Here the P_intf has been replaced by u(n) and variable k is replaced n. Here $\tilde{a}(n )= \mathrm{{\cal F}}[{\bar{a}(i )} ]$, and $h(n )= \mathrm{{\cal F}}[{\bar{H}(i )} ]$ determines the filter coefficients (see Supplementary Information, S-III). Note that here the convolution is in the frequency domain, as opposed to the previous case. Hence, the transfer function can be implemented in the length domain.

2.4 Multirate filter bank interpretation

The main theoretical results of the manuscript are Eq. (17) and Eq. (19). They represent a linear system in which multirate signal processing can be used to increase the resolution of the system as shown in Fig. 1(d). These equations can be represented in Z domain by taking the Z-transform such that:

(20) $$U(z )= A(z)H(z)$$

The capital letters U, A and H in the above equation are Z-transform of their corresponding small letter functions $u(n )$, $a(n )\textrm{ [or }\tilde{a}(n )\textrm{]}$ and $h(n )$, and z is the complex variable in Z domain. Hence phase modulation can be interpreted as a transfer function [ $H(z )$] on the resolution limited signal [$A(z )$]. Consequently, Eq. (20) corresponds to a single channel on the left hand side of Fig. 1(d). Likewise, additional scans can be used to obtain information for all the channels. Next, the channels on the right-hand side are implemented on a digital computer. The depth information can be retrieved numerically by implementing the synthesis filters [$F(z )$] and then combining the various channels in the appropriate domain.

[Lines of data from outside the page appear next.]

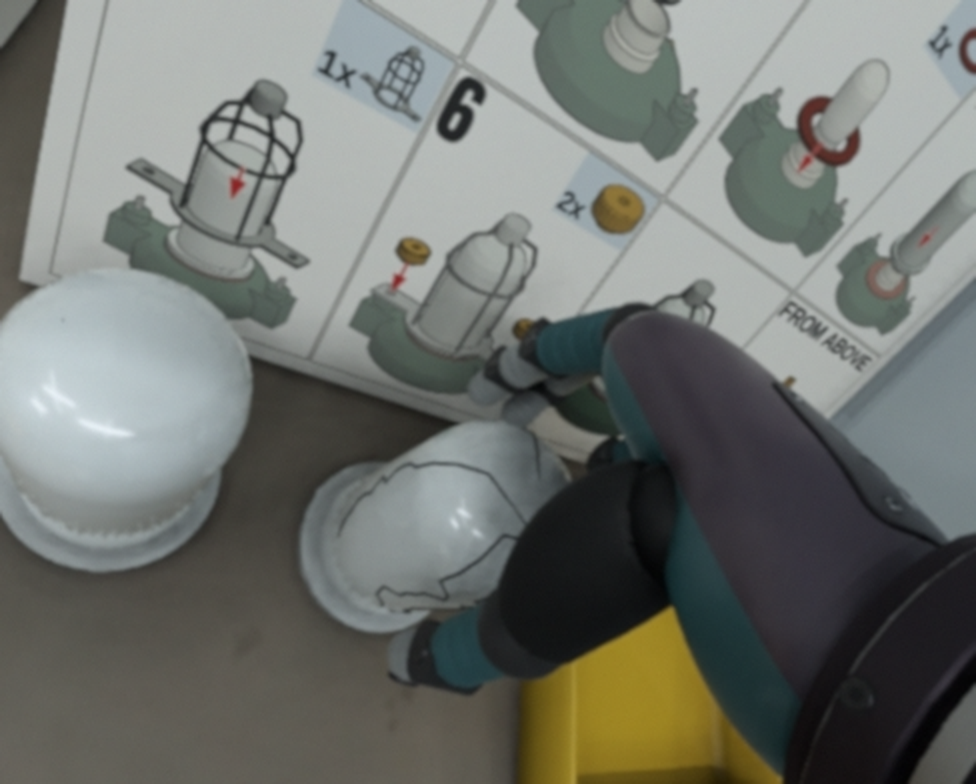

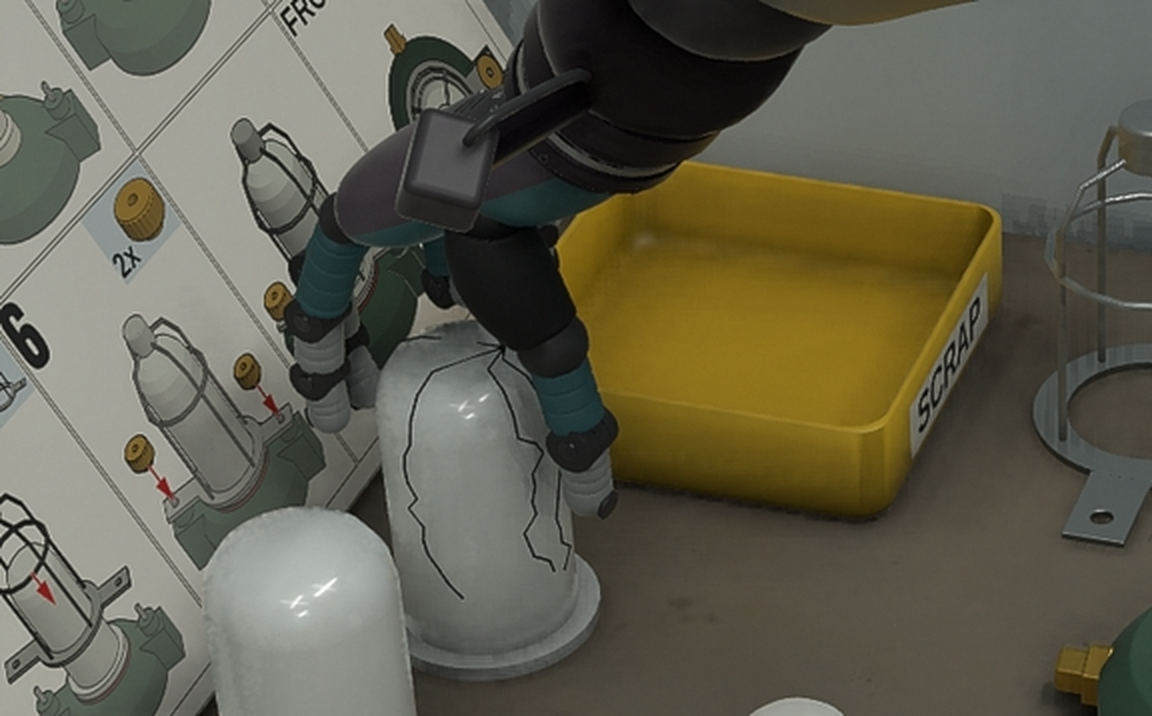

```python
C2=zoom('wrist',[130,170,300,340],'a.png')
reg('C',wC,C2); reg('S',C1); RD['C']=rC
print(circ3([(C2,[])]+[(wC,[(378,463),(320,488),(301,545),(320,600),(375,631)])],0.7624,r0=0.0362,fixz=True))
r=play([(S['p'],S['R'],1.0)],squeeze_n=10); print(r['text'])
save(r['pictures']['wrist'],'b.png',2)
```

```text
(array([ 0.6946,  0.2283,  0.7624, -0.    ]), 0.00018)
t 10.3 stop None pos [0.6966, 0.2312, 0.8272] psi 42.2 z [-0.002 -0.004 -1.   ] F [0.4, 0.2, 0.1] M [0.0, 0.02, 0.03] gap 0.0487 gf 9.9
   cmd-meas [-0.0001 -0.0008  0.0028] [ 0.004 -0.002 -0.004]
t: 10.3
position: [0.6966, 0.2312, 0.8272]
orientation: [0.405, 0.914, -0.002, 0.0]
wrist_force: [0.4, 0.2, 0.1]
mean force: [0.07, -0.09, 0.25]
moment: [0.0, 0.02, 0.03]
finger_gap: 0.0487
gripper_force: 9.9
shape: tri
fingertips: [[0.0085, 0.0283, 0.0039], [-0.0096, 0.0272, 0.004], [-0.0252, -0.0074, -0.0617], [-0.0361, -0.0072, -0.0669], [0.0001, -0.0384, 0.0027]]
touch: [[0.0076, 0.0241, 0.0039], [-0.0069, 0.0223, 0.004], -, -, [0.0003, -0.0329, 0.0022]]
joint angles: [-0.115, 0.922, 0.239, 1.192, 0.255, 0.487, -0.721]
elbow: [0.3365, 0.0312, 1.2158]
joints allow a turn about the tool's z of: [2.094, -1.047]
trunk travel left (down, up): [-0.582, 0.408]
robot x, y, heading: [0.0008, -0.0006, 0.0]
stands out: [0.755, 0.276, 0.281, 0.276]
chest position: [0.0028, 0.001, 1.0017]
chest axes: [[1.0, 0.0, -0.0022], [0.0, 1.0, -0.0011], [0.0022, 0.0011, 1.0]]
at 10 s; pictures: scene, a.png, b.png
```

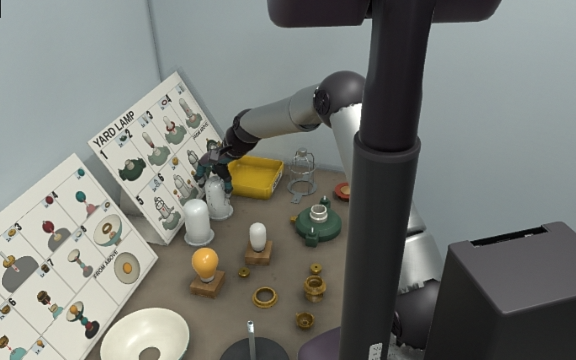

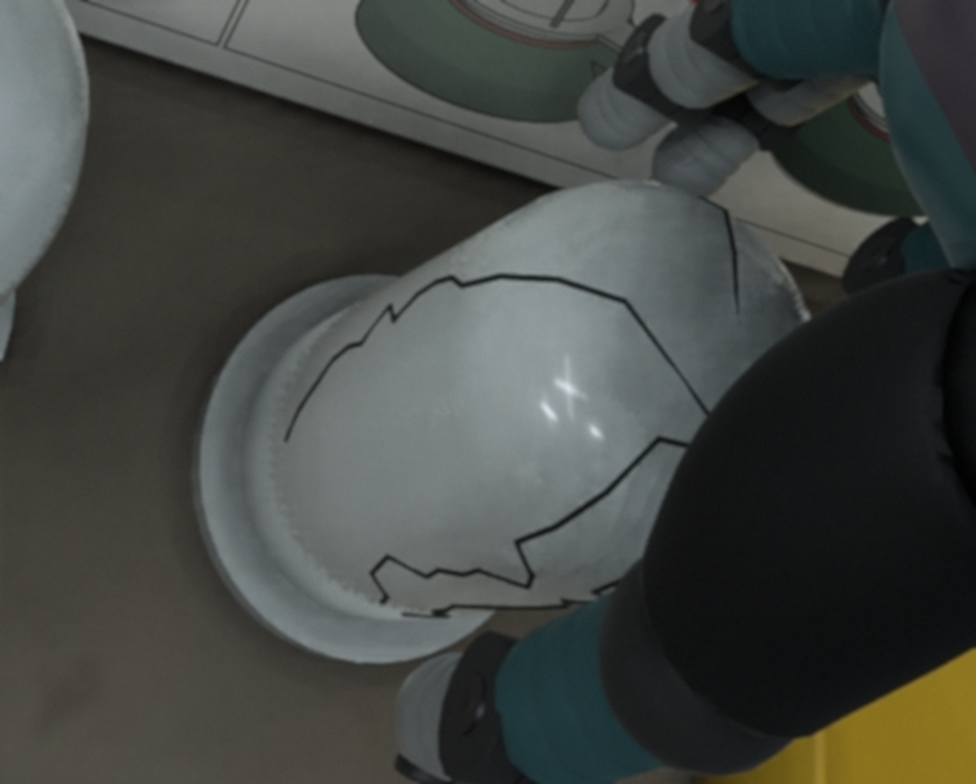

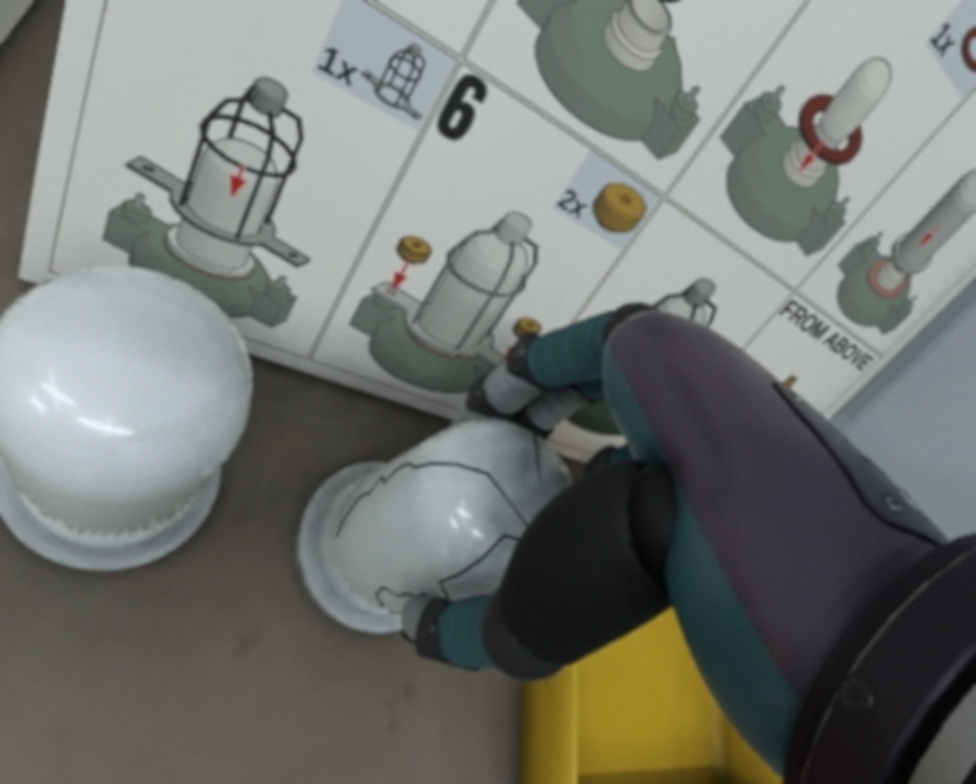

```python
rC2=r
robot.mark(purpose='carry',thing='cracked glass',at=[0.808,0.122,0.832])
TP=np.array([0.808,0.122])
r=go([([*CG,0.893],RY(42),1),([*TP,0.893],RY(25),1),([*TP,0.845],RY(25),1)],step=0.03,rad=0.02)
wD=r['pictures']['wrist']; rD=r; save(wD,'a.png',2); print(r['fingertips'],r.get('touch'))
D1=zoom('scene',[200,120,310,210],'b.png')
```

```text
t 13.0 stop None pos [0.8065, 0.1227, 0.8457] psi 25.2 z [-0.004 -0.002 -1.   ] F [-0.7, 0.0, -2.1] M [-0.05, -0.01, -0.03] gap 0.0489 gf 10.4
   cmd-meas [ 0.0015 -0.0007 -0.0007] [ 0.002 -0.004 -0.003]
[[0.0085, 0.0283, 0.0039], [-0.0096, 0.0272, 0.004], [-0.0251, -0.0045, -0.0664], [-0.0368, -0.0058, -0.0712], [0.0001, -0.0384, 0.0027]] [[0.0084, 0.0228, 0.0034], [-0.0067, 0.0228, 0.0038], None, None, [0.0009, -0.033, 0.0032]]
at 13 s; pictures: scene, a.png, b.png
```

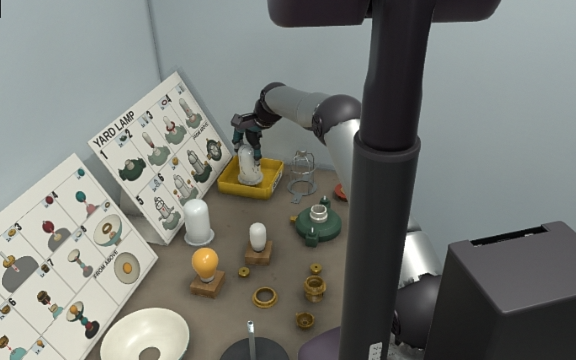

We again stress that although Eq. (20) looks the same for both the slow and fast modulation scenarios, it is important to know that their domain is opposite (specifically frequency and length respectively). By performing multiple scans, axial resolution can be improved in the slow case while the maximum depth is increased in the fast case. Consequently, the slow case is of interest when it is desired to overcome the limitation of the bandwidth of the source laser, while the fast case is of interest when it is desired to overcome the frequency resolution limit of the system. Conceptually, these two cases are equivalent to the presence of a downsampled block in the system. Analysis filters are implemented using phase modulators while the synthesis filters and upsampling blocks are implemented on a digital computer. As the number of channels possible can only be integers, the resolution/maximum unambiguous range can only be improved by an integral multiple. In the result section, we experimentally demonstrate a 2-channel filter bank for both cases, which improves the resolution/maximum unambiguous range by a factor of two. An illustration of the reconstructed signal formed by a 2-channel filter bank is presented in Fig. 1(e). Additionally, we numerically validate the 4-channel filter bank (see Supplementary Information, S-V).

For slow modulation, we use a linear phase modulation, which is effectively a z^-1 transfer function in the Z domain (see Supplementary Information, S-IV). This results in a so-called lazy filter bank. For fast modulation, sinusoids are the only cost-effective option. The transfer function then corresponds to a Bessel function (first kind, zeroth-order) of a sinusoid (see Supplementary Information, S-IV). The synthesis filters [${F_m}$], which need to be implemented on a digital computer, can be calculated from the perfect reconstruction conditions of filter banks [22], as given by Eq. (21) and Eq. (22). K_D is an integer and corresponds to the delay due to signal processing.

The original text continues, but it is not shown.